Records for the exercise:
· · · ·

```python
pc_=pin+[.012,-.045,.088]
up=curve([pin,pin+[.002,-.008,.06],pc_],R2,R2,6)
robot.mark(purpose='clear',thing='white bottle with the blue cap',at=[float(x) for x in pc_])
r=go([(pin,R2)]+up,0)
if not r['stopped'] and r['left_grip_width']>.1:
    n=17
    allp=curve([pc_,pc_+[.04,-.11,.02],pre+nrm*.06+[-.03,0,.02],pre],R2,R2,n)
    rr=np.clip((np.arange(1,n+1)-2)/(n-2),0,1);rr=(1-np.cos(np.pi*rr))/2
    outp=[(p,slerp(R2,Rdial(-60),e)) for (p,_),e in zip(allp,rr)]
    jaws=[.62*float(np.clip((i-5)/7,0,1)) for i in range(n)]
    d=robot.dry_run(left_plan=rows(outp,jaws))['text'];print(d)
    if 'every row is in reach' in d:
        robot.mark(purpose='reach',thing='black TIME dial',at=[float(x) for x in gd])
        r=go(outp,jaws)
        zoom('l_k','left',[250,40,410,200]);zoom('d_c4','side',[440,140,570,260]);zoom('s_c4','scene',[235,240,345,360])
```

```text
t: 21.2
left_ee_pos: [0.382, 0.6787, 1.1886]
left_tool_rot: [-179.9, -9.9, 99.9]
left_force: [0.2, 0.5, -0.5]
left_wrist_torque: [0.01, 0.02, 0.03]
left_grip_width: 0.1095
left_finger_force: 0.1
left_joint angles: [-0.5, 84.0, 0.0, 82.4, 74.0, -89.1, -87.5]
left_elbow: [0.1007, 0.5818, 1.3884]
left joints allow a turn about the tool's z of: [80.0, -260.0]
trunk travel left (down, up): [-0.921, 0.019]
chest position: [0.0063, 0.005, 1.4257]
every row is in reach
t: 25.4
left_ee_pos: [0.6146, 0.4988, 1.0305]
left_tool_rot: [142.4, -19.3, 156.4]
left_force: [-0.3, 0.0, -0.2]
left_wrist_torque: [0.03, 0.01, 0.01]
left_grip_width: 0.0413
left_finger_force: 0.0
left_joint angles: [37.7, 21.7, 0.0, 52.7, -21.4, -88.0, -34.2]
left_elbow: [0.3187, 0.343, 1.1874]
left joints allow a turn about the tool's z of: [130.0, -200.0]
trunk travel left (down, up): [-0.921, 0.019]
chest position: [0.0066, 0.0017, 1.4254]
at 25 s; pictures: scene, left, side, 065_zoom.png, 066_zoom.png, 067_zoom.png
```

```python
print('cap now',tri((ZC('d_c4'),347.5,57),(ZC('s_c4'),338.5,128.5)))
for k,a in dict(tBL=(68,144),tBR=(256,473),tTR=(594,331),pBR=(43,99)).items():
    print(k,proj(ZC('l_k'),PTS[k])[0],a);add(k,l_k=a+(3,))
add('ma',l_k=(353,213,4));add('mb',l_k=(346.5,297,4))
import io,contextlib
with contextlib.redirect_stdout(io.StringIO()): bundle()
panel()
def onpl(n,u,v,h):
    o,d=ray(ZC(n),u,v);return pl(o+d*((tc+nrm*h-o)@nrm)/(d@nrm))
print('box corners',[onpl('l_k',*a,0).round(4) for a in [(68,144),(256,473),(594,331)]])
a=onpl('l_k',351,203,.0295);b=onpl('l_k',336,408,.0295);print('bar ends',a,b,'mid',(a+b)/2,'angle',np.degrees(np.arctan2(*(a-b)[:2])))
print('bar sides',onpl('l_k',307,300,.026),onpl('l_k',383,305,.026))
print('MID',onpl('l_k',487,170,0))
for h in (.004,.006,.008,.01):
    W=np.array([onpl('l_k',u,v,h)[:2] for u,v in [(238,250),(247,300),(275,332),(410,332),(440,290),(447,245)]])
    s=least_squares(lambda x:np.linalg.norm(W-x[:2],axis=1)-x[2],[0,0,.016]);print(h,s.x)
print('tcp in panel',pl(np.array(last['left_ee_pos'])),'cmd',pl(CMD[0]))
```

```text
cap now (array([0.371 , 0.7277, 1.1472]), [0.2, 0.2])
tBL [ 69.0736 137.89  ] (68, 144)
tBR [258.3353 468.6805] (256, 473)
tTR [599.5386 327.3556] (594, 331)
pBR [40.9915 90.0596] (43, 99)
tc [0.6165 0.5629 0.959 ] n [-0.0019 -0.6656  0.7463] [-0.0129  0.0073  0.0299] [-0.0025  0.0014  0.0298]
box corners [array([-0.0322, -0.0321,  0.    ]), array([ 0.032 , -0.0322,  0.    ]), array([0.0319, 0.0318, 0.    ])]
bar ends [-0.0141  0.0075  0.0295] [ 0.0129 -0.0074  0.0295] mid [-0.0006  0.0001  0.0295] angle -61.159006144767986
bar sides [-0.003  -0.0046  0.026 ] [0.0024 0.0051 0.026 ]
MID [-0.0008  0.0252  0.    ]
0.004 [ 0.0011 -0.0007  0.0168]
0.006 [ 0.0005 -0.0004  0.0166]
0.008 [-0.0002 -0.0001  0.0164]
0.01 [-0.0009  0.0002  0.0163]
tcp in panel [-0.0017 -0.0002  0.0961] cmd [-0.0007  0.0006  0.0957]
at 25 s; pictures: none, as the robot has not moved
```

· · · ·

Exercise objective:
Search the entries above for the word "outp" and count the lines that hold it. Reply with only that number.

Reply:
3